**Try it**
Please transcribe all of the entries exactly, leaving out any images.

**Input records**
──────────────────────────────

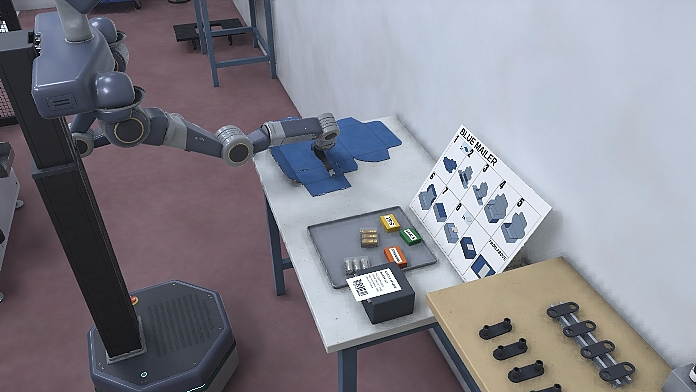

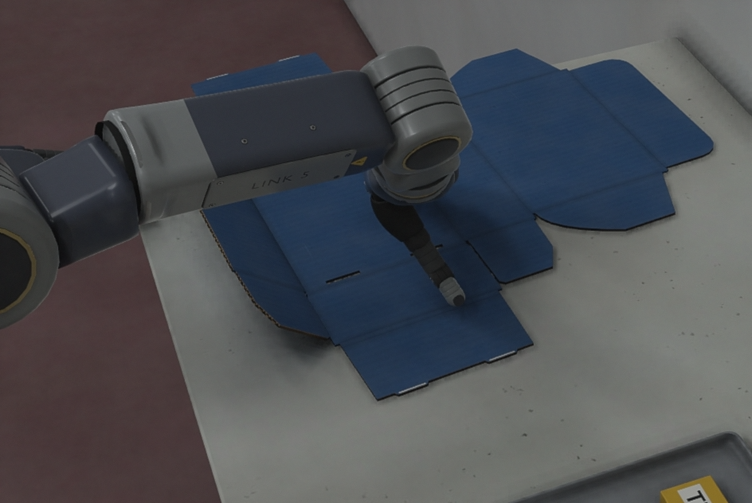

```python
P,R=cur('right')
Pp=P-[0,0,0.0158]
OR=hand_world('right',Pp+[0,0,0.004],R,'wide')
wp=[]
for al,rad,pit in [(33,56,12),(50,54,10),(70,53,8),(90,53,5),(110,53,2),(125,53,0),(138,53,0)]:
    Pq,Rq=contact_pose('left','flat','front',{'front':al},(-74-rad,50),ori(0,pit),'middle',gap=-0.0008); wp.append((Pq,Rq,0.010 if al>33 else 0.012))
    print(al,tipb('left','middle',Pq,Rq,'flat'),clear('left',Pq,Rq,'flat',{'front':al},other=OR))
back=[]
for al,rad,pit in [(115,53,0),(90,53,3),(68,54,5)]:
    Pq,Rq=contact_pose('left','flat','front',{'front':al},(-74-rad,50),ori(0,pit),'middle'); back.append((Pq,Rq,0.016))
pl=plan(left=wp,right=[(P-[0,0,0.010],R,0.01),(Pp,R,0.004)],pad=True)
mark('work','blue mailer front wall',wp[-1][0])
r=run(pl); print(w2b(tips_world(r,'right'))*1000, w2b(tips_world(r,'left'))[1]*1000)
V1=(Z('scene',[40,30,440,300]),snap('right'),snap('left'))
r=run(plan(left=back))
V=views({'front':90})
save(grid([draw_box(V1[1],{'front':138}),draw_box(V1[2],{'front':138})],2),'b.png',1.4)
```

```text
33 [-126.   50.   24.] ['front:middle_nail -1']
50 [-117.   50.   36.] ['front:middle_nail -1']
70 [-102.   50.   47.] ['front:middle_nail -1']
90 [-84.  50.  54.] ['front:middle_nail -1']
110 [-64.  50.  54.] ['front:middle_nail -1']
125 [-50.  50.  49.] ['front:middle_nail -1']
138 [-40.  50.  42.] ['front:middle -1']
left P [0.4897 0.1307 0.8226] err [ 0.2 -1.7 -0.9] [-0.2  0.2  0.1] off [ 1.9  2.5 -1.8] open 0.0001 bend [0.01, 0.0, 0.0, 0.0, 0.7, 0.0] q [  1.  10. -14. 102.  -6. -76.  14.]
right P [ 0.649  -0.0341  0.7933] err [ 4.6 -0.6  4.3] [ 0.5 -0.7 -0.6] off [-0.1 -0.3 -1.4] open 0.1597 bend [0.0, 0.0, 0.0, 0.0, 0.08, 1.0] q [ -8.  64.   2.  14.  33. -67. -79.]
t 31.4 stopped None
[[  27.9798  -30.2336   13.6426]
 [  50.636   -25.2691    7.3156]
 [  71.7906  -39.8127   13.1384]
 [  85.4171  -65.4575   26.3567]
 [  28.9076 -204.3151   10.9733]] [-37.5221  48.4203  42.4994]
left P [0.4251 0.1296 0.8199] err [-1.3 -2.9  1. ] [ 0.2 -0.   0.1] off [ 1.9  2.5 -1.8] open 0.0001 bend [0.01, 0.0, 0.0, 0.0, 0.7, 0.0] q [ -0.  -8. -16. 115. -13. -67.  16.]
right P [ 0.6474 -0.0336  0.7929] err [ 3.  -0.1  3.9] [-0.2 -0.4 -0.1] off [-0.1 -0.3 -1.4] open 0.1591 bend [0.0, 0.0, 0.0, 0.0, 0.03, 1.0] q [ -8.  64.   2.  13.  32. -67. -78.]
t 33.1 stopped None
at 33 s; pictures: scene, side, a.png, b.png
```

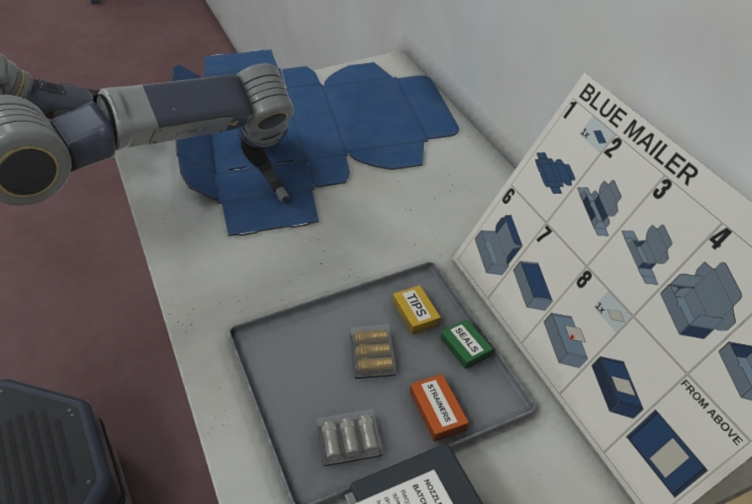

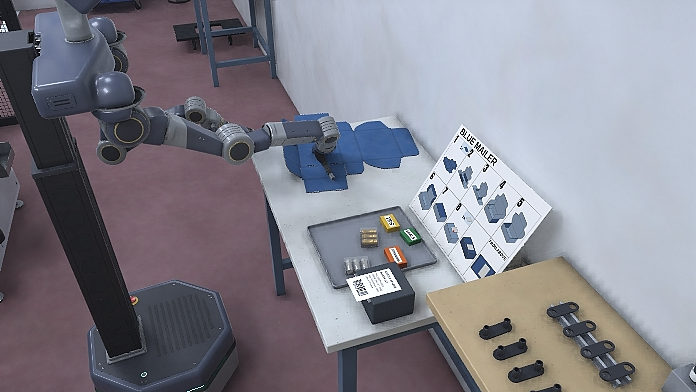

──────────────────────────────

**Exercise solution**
```python
P,R=cur('right')
Pp=P-[0,0,0.0158]
OR=hand_world('right',Pp+[0,0,0.004],R,'wide')
wp=[]
for al,rad,pit in [(33,56,12),(50,54,10),(70,53,8),(90,53,5),(110,53,2),(125,53,0),(138,53,0)]:
    Pq,Rq=contact_pose('left','flat','front',{'front':al},(-74-rad,50),ori(0,pit),'middle',gap=-0.0008); wp.append((Pq,Rq,0.010 if al>33 else 0.012))
    print(al,tipb('left','middle',Pq,Rq,'flat'),clear('left',Pq,Rq,'flat',{'front':al},other=OR))
back=[]
for al,rad,pit in [(115,53,0),(90,53,3),(68,54,5)]:
    Pq,Rq=contact_pose('left','flat','front',{'front':al},(-74-rad,50),ori(0,pit),'middle'); back.append((Pq,Rq,0.016))
pl=plan(left=wp,right=[(P-[0,0,0.010],R,0.01),(Pp,R,0.004)],pad=True)
mark('work','blue mailer front wall',wp[-1][0])
r=run(pl); print(w2b(tips_world(r,'right'))*1000, w2b(tips_world(r,'left'))[1]*1000)
V1=(Z('scene',[40,30,440,300]),snap('right'),snap('left'))
r=run(plan(left=back))
V=views({'front':90})
save(grid([draw_box(V1[1],{'front':138}),draw_box(V1[2],{'front':138})],2),'b.png',1.4)
```

```text
33 [-126.   50.   24.] ['front:middle_nail -1']
50 [-117.   50.   36.] ['front:middle_nail -1']
70 [-102.   50.   47.] ['front:middle_nail -1']
90 [-84.  50.  54.] ['front:middle_nail -1']
110 [-64.  50.  54.] ['front:middle_nail -1']
125 [-50.  50.  49.] ['front:middle_nail -1']
138 [-40.  50.  42.] ['front:middle -1']
left P [0.4897 0.1307 0.8226] err [ 0.2 -1.7 -0.9] [-0.2  0.2  0.1] off [ 1.9  2.5 -1.8] open 0.0001 bend [0.01, 0.0, 0.0, 0.0, 0.7, 0.0] q [  1.  10. -14. 102.  -6. -76.  14.]
right P [ 0.649  -0.0341  0.7933] err [ 4.6 -0.6  4.3] [ 0.5 -0.7 -0.6] off [-0.1 -0.3 -1.4] open 0.1597 bend [0.0, 0.0, 0.0, 0.0, 0.08, 1.0] q [ -8.  64.   2.  14.  33. -67. -79.]
t 31.4 stopped None
[[  27.9798  -30.2336   13.6426]
 [  50.636   -25.2691    7.3156]
 [  71.7906  -39.8127   13.1384]
 [  85.4171  -65.4575   26.3567]
 [  28.9076 -204.3151   10.9733]] [-37.5221  48.4203  42.4994]
left P [0.4251 0.1296 0.8199] err [-1.3 -2.9  1. ] [ 0.2 -0.   0.1] off [ 1.9  2.5 -1.8] open 0.0001 bend [0.01, 0.0, 0.0, 0.0, 0.7, 0.0] q [ -0.  -8. -16. 115. -13. -67.  16.]
right P [ 0.6474 -0.0336  0.7929] err [ 3.  -0.1  3.9] [-0.2 -0.4 -0.1] off [-0.1 -0.3 -1.4] open 0.1591 bend [0.0, 0.0, 0.0, 0.0, 0.03, 1.0] q [ -8.  64.   2.  13.  32. -67. -78.]
t 33.1 stopped None
at 33 s; pictures: scene, side, a.png, b.png
```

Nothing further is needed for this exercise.